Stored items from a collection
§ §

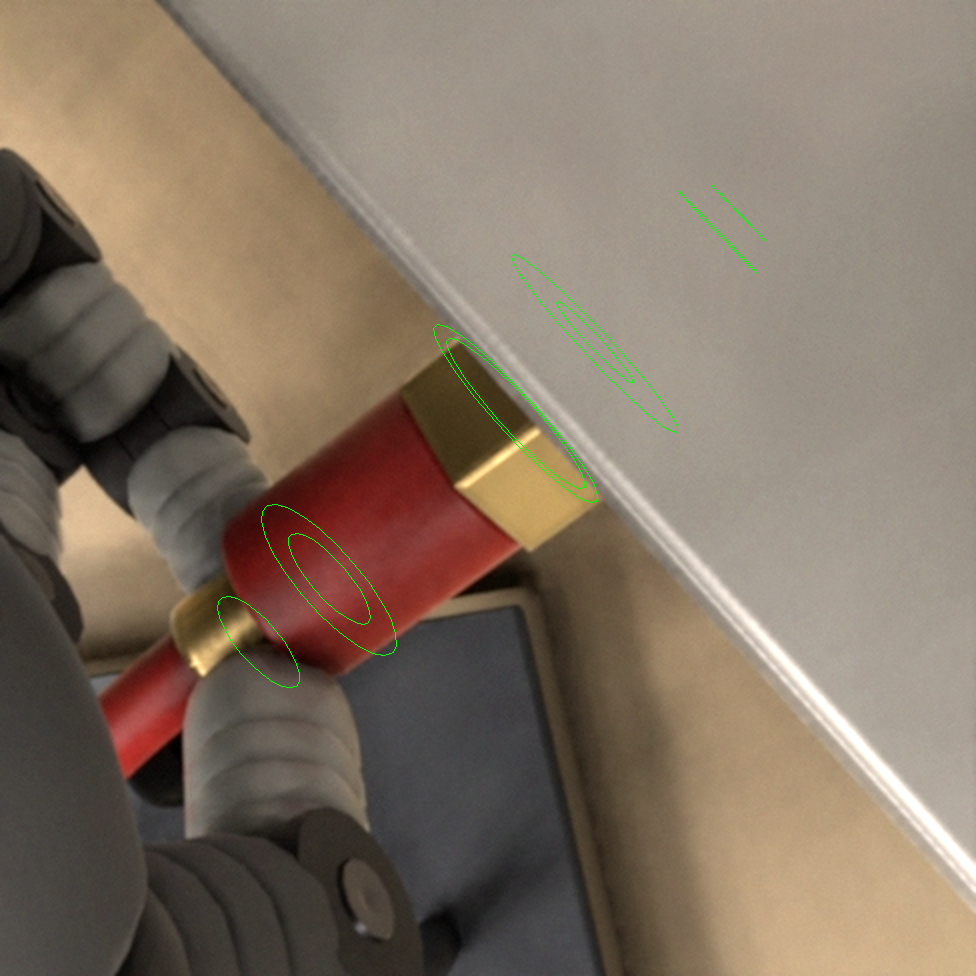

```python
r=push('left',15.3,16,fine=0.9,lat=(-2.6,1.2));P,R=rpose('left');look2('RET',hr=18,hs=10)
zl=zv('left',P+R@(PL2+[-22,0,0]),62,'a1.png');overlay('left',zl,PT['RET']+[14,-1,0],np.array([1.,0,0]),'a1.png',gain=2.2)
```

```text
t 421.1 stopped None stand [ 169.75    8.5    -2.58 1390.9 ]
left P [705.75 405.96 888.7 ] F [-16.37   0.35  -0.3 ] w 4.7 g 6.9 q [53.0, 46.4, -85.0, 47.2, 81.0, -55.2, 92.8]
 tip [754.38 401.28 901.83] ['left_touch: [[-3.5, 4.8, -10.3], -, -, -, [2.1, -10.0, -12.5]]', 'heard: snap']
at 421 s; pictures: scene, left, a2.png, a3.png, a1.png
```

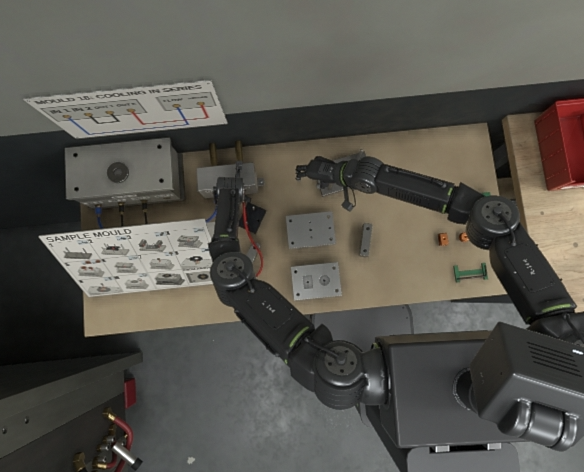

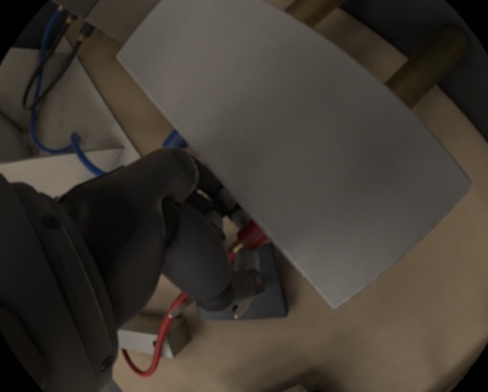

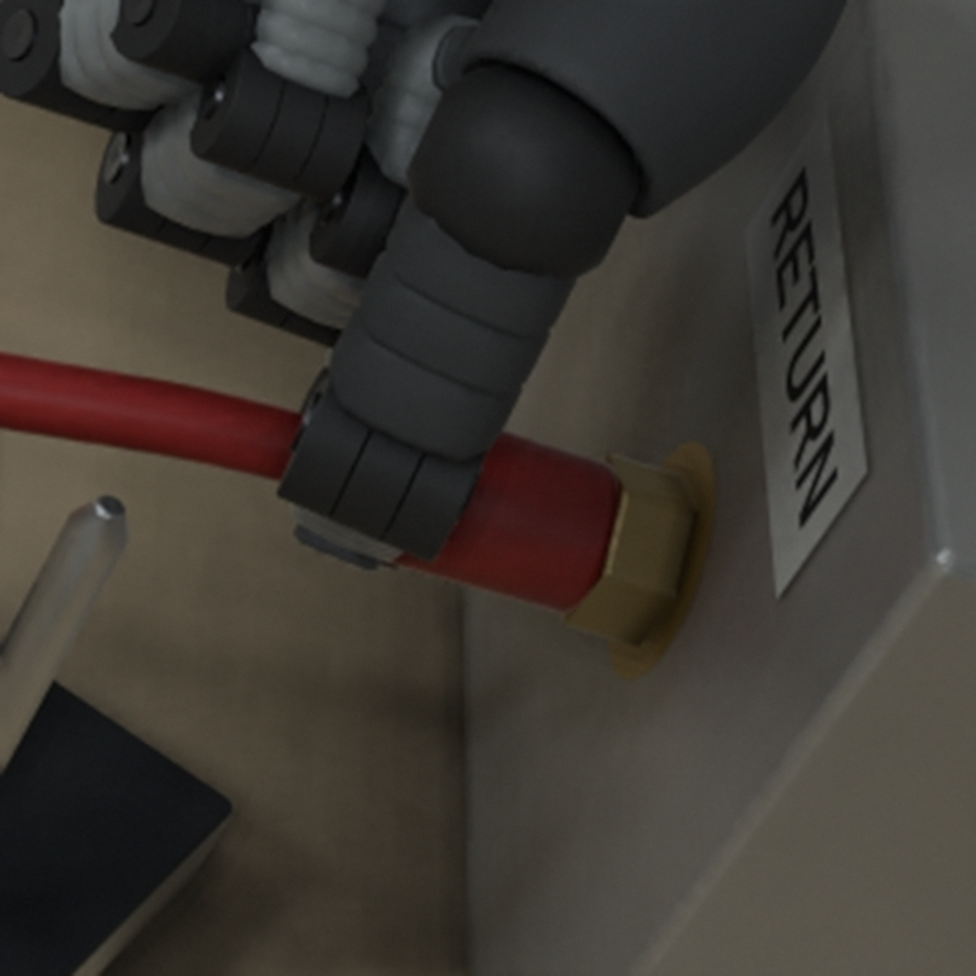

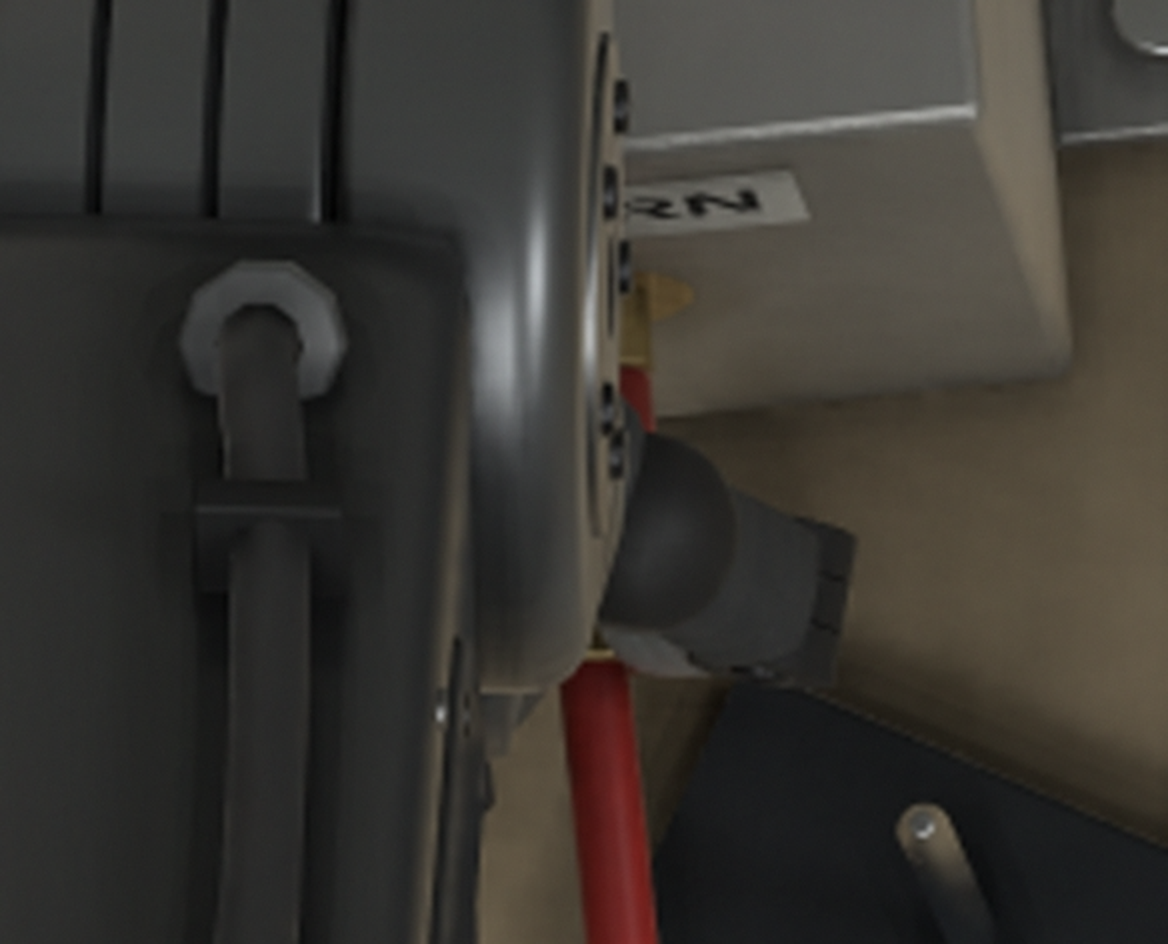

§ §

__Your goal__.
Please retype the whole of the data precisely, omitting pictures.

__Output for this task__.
```python
r=push('left',15.3,16,fine=0.9,lat=(-2.6,1.2));P,R=rpose('left');look2('RET',hr=18,hs=10)
zl=zv('left',P+R@(PL2+[-22,0,0]),62,'a1.png');overlay('left',zl,PT['RET']+[14,-1,0],np.array([1.,0,0]),'a1.png',gain=2.2)
```

```text
t 421.1 stopped None stand [ 169.75    8.5    -2.58 1390.9 ]
left P [705.75 405.96 888.7 ] F [-16.37   0.35  -0.3 ] w 4.7 g 6.9 q [53.0, 46.4, -85.0, 47.2, 81.0, -55.2, 92.8]
 tip [754.38 401.28 901.83] ['left_touch: [[-3.5, 4.8, -10.3], -, -, -, [2.1, -10.0, -12.5]]', 'heard: snap']
at 421 s; pictures: scene, left, a2.png, a3.png, a1.png
```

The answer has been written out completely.